Важнейшим приемом поэтики Блейка, связавшим его одновременно с традициями раннехристианской литературы, с поэтикой барокко и романтическим мистицизмом, становится мотив сна, сновидения, или, точнее, сонного пророческого видения, претендующего на визионерство. Большинство из его стихотворений прямо названы «A Dream», «A Cradle Song», «The Angel» (I dream a dream! what can it mean?), «I saw a Chapel all of gold», «Sleep! sleep! beauty bright...», «The Land of Dreams» и другие. Этот распространенный прием позволяет придать удобоприемлемую форму самым причудливым фантазиям и видениям Блейка. Весь рой сновидений поэта чаще всего наполнен предчувствием ужаса и страшными образами грехопадения («Так страшный рассвет // Родится на свет // Он брызнет из глаз... // Лукав и кровав...»).
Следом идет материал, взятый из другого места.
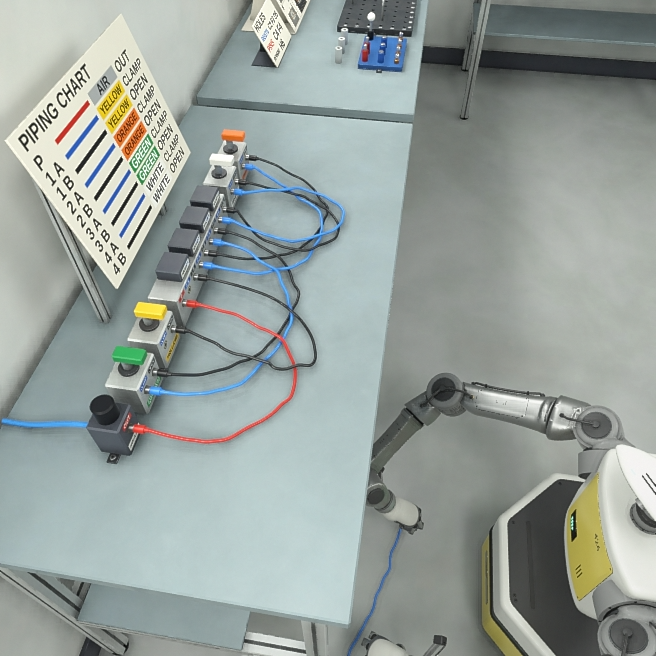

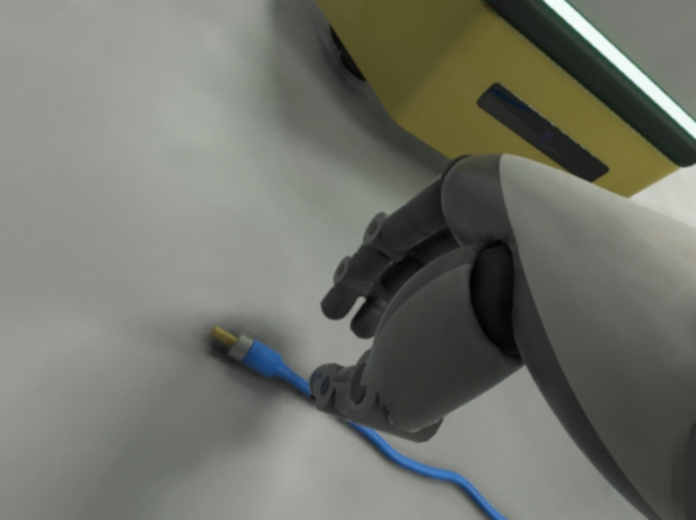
Мотив видения, предвидения и бреда станет впоследствии одним из наиболее распространенных приемов «Пророческих книг» именно в силу уверенности поэта в его связях с запредельным. Подобно писателям барокко, Блейк не сомневается в отсутствии непереходимой грани между миром реальным и мистическим, но мистический мир не может быть передан ни одним земным поэтом иначе, чем через символы, эмблемы, загадки и «параллельные» земные картины. Отсюда «темный стиль» многих прорицаний поэта и поразительная, бьющая через край чувственность глубоко верующего и пуритански мыслящего художника. Причем, параллельные гравюры Блейка, составляющие, по замыслу поэта, неразрывный синтез с его стихами, вовсе не обладают тем эротизмом и жестокостью, которые неизменно врываются в дидактическую и проповедническую речь их создателя.
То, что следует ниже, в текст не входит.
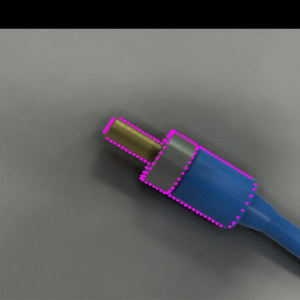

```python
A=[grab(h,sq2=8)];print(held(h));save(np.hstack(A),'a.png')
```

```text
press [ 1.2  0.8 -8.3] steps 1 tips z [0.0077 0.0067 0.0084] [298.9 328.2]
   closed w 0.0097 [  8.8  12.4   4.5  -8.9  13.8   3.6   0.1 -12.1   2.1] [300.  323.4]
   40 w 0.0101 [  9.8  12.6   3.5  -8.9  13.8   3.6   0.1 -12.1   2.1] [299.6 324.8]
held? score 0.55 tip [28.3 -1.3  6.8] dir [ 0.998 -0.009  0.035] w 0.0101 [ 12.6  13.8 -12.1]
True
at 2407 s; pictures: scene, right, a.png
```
Начиная с раннесредневековой традиции христианских видений, образность сна и забытья, христианского экстатического (от экстаза) провúдения, состояния вещания, пророчества и проч., были наполнены эротической символикой и откровенно эротическими сценами. В этом нет ничего удивительного, поскольку дрема, сновидение, экстаз освобождают человека от контроля сознания и из глубин его мозга всплывают образы подсознательного[38]. Эротизм сновидений и визионерских состояний отмечен и работами доктора З. Фрейда[39], и всей теорией психоанализа. Впрочем, уже ученик Фрейда К.Г. Юнг справедливо критиковал учителя, отрицая исключительно эротическое наполнение образов бессознательного, и демонстрировал архетипическое содержание визионерских прозрений. Немалый вклад в исследование подобных явлений сделал в своих трудах К. Абрахам («Сновидение и миф»). Благодаря работам этих ученых сегодня совершенно очевидно, отчего сочинения с символико-мистическим колоритом обладают для большинства читателей неким пророческим смыслом.
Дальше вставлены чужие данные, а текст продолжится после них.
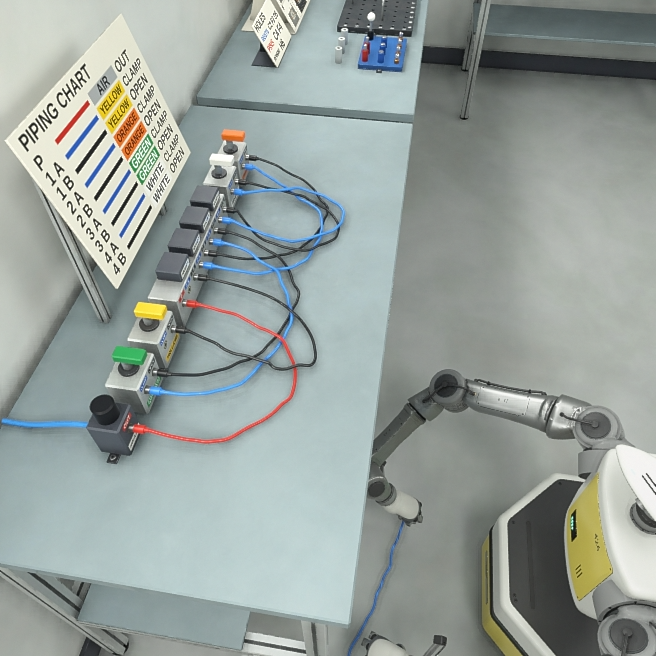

Тем не менее, эротика и эротические символы составляют значительную часть визионерских текстов, в том числе и включенных в ортодоксально-католическую традицию. Ярким примером может служить «Экстаз святой Терезы» работы Лоренцо Бернини, составляющий один из предметов культа католической святой. Эротизм Блейка тесно связан с темой истязаний и мучений, причем вовсе не духовных страданий, а вполне плотских, потрясающих безысходностью и средневековой жестокостью. Об этих губительных фантазиях больного воображения Ангел из «Бракосочетания Рая и Ада» скажет лирическому герою: «Стыдись, ты показал мне свой бред»[40]. Хотя это далеко не всегда бред, а печальная реальность современной Блейку пуританской Англии, где чувственные радости осуждались как страшный и горький грех. Блейк рассказывает об этом в форме притчи в стихотворении «Сад любви» (“The Garden of Love"):

I went to the Garden of Love,

And saw what I never had seen:

A Chapel was built in the midst,

Where I used to play on the green.

 

And the gates of this Chapel were shut,

And 'Thou shalt not" writ over the door;

So I turn'd to the Garden of Love

That so many sweet flowers bore;

 

And I saw it was fellèd with graves,

And tomb-stones where flowers should be;

And priests in black gowns were walking their rounds,

And binding with briars my joys and desire [41].

 

«Радости и желания» опутанные колючими стеблями шиповника — таков образ естественных проявлений человеческой натуры в современной поэту Англии. Таков он и в стихах Блейка «Заблудшая дочь» (“The Little Girl Lost”), «Больная Роза» ("The Sick Rose"), «К Тирзе» ("To Tirzah")[42], «Странствие» ("The Mental Traveller") и других. Чувственный мир — мир бренного тела притягивает к себе Архиврага, несущего самые страшные кары и пытки. Девственность, невинность, чистая любовь невозможны в современном поэту мире, где разврат и порок насаждаются сверху, а богач может похитить у бедняка и душу, и тело:

ПРОРОЧЕСТВО МЕРЛИНА.

Деревья зимой зацветут, взойдут из-под снега посевы,

Когда повстречаются две целомудренных девы.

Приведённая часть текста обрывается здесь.